Family Guy: “Fine white devil! You can whip me all you want but you’ll never break my spirit!”
Sorry. That quote just seemed appropriate.
So it got a wee bit awkward. I think he realized what he must’ve sounded like because he was kind of quiet and afraid to look at me the rest of the round. The tip was normal, but I definitely left him feeling like a Chinese whore. Used and underpaid.
Take it easy all.
4 comments:
did you go to metaphor class? because you are a metaphor GOD....
Dan Jenkins, minus the dandruff...
I used to use the extended wear contacts about 10 years ago, but I can't anymore. I have the same reaction to the current 30 day contacts that you do, and now I use disposable contacts. You ought to give them a try.
Hey, I was just wondering which model of those sunglasses you bought, and how comfortable you feel they are. I was thinking about ordering a pair, but I would have to do it online, which never makes me feel comfortable with something like sunglasses. Also, if you were able to try more than one pair out, let us know what you did and didn't like about them. Thanks!
Thanks buffalogolfer. I could've sworn the guy said "annua" but when I did a search online "poa anna" actually came up. Weird. I guess you really can't trust everything you read online. But I'll change that asap.

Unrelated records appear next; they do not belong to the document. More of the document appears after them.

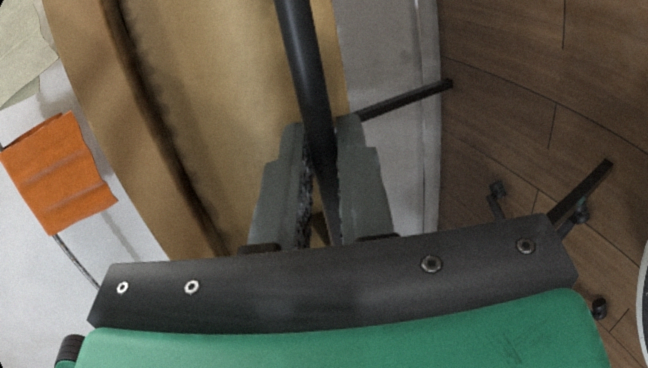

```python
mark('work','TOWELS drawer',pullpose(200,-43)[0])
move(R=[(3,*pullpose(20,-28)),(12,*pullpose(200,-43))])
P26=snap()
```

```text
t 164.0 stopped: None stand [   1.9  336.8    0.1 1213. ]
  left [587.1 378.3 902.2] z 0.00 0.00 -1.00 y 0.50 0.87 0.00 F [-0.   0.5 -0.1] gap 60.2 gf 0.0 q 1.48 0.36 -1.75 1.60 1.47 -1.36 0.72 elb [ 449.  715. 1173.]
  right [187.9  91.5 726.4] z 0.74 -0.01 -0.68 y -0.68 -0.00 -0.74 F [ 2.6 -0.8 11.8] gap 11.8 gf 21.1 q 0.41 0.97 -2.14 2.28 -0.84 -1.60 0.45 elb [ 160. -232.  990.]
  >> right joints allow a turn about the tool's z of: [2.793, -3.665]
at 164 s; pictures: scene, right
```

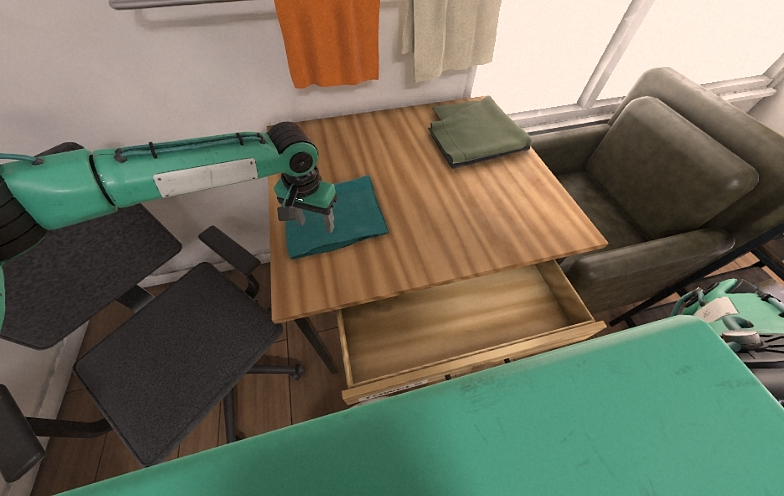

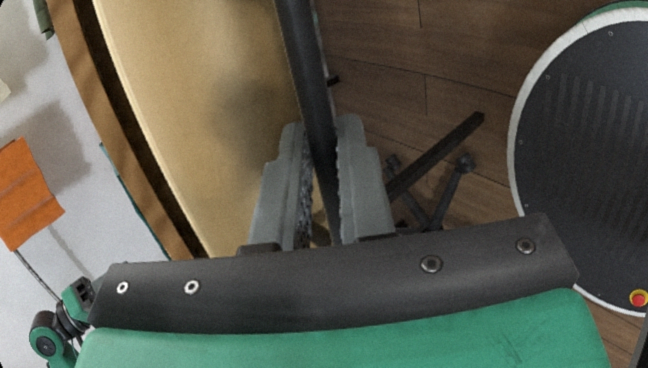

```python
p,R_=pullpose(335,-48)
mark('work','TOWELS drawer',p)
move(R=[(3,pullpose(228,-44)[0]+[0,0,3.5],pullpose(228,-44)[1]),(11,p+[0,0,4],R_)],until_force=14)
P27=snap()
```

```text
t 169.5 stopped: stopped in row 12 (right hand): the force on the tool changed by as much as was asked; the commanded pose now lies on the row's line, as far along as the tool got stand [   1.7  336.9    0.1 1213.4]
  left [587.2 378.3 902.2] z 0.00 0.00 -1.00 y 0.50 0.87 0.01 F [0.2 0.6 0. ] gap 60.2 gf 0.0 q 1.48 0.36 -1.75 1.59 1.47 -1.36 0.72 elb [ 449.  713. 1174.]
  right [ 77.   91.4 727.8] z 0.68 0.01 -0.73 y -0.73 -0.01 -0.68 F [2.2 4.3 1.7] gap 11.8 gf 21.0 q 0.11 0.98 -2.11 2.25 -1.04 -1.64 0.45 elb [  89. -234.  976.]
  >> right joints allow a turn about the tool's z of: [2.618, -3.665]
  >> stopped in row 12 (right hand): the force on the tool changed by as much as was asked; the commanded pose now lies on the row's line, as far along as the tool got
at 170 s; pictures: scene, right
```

And as far as the sunglasses, I ordered a "classic" pair, which seems to be treating me just fine at the moment. I have a thin face and was concerned that the sunglasses were going to stick off the front of my face like dental "head-gear," but they ended up fitting me quite nicely. They are very comfortable and despite what they may look like online, they aren't very bulky. To be honest, before I put in an order I sent in a message explaining some of my concerns (because I too had to order online), whether it be my thin face, quality of materials, whatever. So I would encourage you to do the same. They responded to my inquiry pretty quickly, and were able to help me decide that the "classic" pair would really be a good fit for my needs.
And I may have to switch to disposable contacts. Well, either that or getting laser surgery. And right now I'm leaning towards saving up and getting the surgery.